Optimized printing process enables custom organic electronics

They are thin, light-weight, flexible and can be produced cost- and energy-efficiently: printed microelectronic components made of synthetics. Flexible displays and touch screens, glowing films, RFID tags and solar cells represent a future market. In the context of an international cooperation project, physicists at the Technische Universität München (TUM) have now observed the creation of razor thin polymer electrodes during the printing process and successfully improved the electrical properties of the printed films.

Solar cells out of a printer? This seemed unthinkable only a few years ago. There were hardly any alternatives to classical silicon technology available. In the mean time touch screens, sensors and solar cells can be made of conducting polymers. Flexible monitors and glowing wall paper made of organic light emitting diodes, so-called OLEDs, are in rapid development. The “organic electronics” are hailed as a promising future market.

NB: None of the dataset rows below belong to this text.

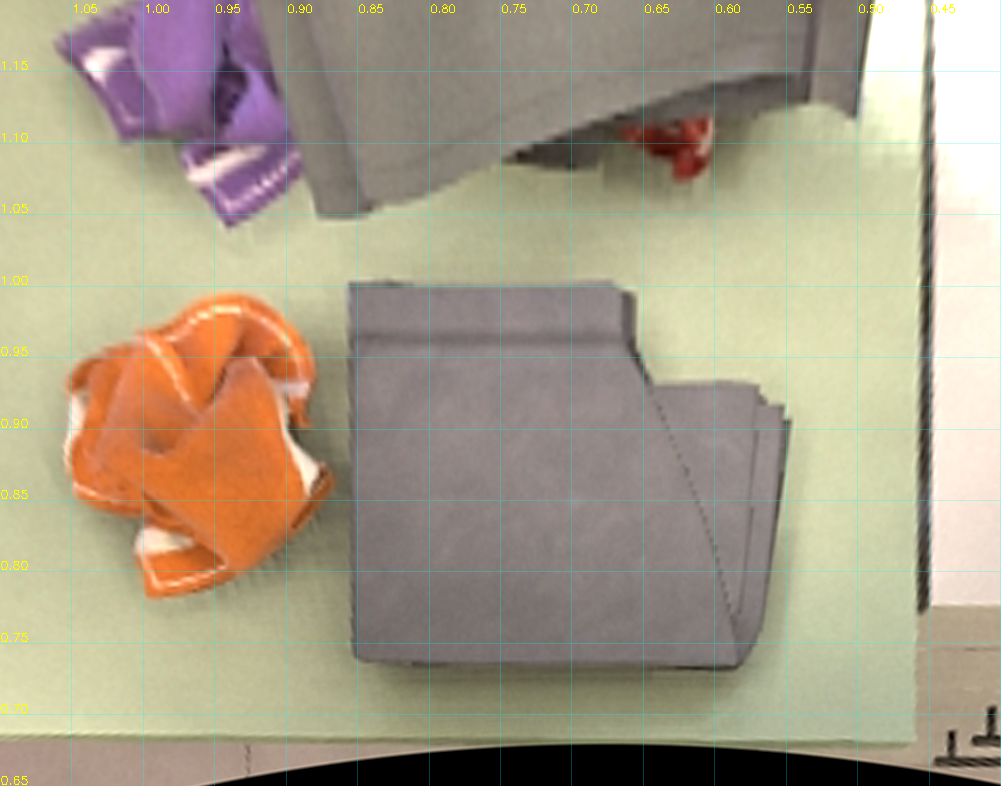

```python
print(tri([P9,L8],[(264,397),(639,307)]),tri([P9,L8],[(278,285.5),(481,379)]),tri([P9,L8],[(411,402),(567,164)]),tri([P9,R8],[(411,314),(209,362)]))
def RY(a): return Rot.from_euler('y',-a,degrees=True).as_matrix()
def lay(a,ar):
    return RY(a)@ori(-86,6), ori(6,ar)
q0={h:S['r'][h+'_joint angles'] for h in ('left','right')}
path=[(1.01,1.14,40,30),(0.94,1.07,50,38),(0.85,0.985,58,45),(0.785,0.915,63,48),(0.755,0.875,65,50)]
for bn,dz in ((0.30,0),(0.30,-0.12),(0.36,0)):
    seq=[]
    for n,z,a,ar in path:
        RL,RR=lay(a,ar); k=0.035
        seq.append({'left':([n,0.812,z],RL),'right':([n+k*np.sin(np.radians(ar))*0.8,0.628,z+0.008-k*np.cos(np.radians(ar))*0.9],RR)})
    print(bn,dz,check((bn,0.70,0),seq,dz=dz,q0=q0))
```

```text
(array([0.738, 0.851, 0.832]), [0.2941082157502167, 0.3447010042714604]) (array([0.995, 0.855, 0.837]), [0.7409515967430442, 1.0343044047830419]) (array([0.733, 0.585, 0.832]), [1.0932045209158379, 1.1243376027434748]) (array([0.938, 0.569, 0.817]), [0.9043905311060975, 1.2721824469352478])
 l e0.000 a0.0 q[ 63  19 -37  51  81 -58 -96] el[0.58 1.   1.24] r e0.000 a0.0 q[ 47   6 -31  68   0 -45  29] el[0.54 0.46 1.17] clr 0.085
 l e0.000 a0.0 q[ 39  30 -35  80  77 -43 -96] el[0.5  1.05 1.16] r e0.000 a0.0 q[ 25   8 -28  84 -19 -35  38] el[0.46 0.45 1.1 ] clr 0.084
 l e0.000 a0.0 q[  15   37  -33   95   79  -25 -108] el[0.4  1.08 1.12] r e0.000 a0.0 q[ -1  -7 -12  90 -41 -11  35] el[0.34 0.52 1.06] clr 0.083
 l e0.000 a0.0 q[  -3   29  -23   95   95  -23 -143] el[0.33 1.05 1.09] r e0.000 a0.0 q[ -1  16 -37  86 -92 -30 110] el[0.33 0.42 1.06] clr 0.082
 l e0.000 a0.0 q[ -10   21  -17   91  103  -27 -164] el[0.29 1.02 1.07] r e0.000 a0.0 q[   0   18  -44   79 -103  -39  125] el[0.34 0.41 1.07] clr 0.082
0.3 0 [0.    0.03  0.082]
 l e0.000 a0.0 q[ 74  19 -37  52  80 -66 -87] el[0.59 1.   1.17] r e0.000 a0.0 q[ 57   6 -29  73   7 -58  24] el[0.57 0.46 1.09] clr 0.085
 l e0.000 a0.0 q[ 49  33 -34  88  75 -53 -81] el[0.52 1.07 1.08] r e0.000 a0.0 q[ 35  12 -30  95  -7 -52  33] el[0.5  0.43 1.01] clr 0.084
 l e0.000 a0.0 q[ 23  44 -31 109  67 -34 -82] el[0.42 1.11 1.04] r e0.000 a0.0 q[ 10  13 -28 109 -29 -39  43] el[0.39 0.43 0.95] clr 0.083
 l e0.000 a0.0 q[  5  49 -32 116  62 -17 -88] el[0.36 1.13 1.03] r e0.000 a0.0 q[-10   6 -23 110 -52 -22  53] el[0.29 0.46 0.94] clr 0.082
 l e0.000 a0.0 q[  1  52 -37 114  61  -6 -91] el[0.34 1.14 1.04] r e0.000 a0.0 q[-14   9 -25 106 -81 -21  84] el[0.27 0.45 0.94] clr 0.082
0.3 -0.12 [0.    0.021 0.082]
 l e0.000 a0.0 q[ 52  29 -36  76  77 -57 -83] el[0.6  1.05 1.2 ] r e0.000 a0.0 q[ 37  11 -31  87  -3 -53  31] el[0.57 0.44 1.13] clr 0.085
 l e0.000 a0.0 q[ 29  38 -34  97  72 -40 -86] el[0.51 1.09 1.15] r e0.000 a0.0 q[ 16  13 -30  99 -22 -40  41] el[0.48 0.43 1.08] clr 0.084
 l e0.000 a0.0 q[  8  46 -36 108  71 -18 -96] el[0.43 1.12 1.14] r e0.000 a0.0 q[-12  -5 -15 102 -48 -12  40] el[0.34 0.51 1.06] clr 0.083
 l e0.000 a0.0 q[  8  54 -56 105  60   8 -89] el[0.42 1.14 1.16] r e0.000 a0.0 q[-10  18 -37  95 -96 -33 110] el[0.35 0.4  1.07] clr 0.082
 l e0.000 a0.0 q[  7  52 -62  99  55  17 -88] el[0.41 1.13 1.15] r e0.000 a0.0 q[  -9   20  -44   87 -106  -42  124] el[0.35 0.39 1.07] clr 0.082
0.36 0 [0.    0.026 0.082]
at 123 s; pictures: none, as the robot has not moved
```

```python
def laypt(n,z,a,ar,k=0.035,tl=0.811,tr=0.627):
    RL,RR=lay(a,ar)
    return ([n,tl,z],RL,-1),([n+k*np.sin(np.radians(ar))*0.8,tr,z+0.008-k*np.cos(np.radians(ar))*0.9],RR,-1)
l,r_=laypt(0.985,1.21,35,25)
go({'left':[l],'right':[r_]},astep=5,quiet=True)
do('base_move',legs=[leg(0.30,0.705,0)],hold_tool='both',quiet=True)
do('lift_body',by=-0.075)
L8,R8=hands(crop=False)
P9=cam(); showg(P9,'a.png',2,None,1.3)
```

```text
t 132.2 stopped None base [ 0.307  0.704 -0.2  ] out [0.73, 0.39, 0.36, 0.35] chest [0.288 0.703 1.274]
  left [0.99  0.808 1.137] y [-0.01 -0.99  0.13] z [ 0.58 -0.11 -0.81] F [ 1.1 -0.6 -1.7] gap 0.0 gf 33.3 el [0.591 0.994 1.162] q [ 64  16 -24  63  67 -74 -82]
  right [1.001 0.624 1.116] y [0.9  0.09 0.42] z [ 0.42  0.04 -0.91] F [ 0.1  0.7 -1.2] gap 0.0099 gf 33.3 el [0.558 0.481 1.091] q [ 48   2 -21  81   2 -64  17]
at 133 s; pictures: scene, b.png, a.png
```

However, the technology also has its pitfalls: To manufacture the components on an industrial scale, semiconducting or insulating layers – each a thousand times thinner than a human hair – must be printed onto a carrier film in a predefined order. “This is a highly complex process, whose details need to be fully understood to allow custom-tailored applications,” explains Professor Peter Müller-Buschbaum of the Chair of Functional Materials at TU München.

A further challenge is the contacting between flexible, conducting layers. Hitherto electronic contacts made of crystalline indium tin oxide were frequently used. However, this construction has numerous drawbacks: The oxide is more brittle than the polymer layers over them, which limits the flexibility of the cells. Furthermore, the manufacturing process also consumes much energy. Finally, indium is a rare element that exists only in very limited quantities.

Polymers in X-ray light 

A few months ago, researchers from the Lawrence Berkeley National Laboratory in California for the first time succeeded in observing the cross-linking of polymer molecules in the active layer of an organic solar cell during the printing process. In collaboration with their colleagues in California, Müller-Buschbaum’s team took advantage of this technology to improve the characteristics of the polymer electronic elements.

The researchers used X-ray radiation generated in the Berkley synchrotron for their investigations. The X-rays are directed to the freshly printed synthetic layer and scattered. The arrangement and orientation of the molecules during the curing process of the printed films can be determined from changes in the scattering pattern.

“Thanks to the very intensive X-ray radiation we can achieve a very high time resolution,” says Claudia M. Palumbiny. In Berkeley the physicist from the TUM investigated the “blocking layer” that sorts and selectively transports the charge carriers in the organic electronic components. The TUM research team is now, together with its US colleagues, publishing the results in the trade journal Advanced Materials.

Custom properties

“In our work, we showed for the first time ever that even small changes in the physico-chemical process conditions have a significant influence on the build-up and properties of the layer,” says Claudia M. Palumbiny. “Adding solvents with a high boiling point, for example, improves segregation in synthetics components. This improves the crystallization in conducting molecules. The distance between the molecules shrinks and the conductivity increases.

In this manner stability and conductivity can be improved to such an extent that the material can be deployed not only as a blocking layer, but even as a transparent, electrical contact. This can be used to replace the brittle indium tin oxide layers. “At the end of the day, this means that all layers could be produced using the same process,” explains Palumbiny. “That would be a great advantage for manufacturers.”

To make all of this possible one day, TUM researchers want to continue investigating and optimizing the electrode material further and make their know-how available to industry. “We have now formed the basis for pushing ahead materials development with future investigations so that these can be taken over by industrial enterprises,” explains Prof. Müller-Buschbaum.

The research was supported by the GreenTech Initiative “Interface Science for Photovoltaics” (ISPV) of the EuroTech Universities together with the International Graduate School of Science and Engineering (IGSSE) at TUM and by the Cluster of Excellence “Nanosystems Initiative Munich” (NIM). Further support came from the Elite Network of Bavaria’s International Doctorate Program “NanoBioTechnology” (IDK-NBT) and the Center for NanoScience (CeNS) and from “Polymer-Based Materials for Harvesting Solar Energy” (PHaSE), an Energy Frontier Research Center funded by the U.S. Department of Energy, Office of Basic Energy Sciences. Portions of the research were carried out at the Advanced Light Source which receives support by the Office of Basic Energy Sciences of the U.S. Department of Energy.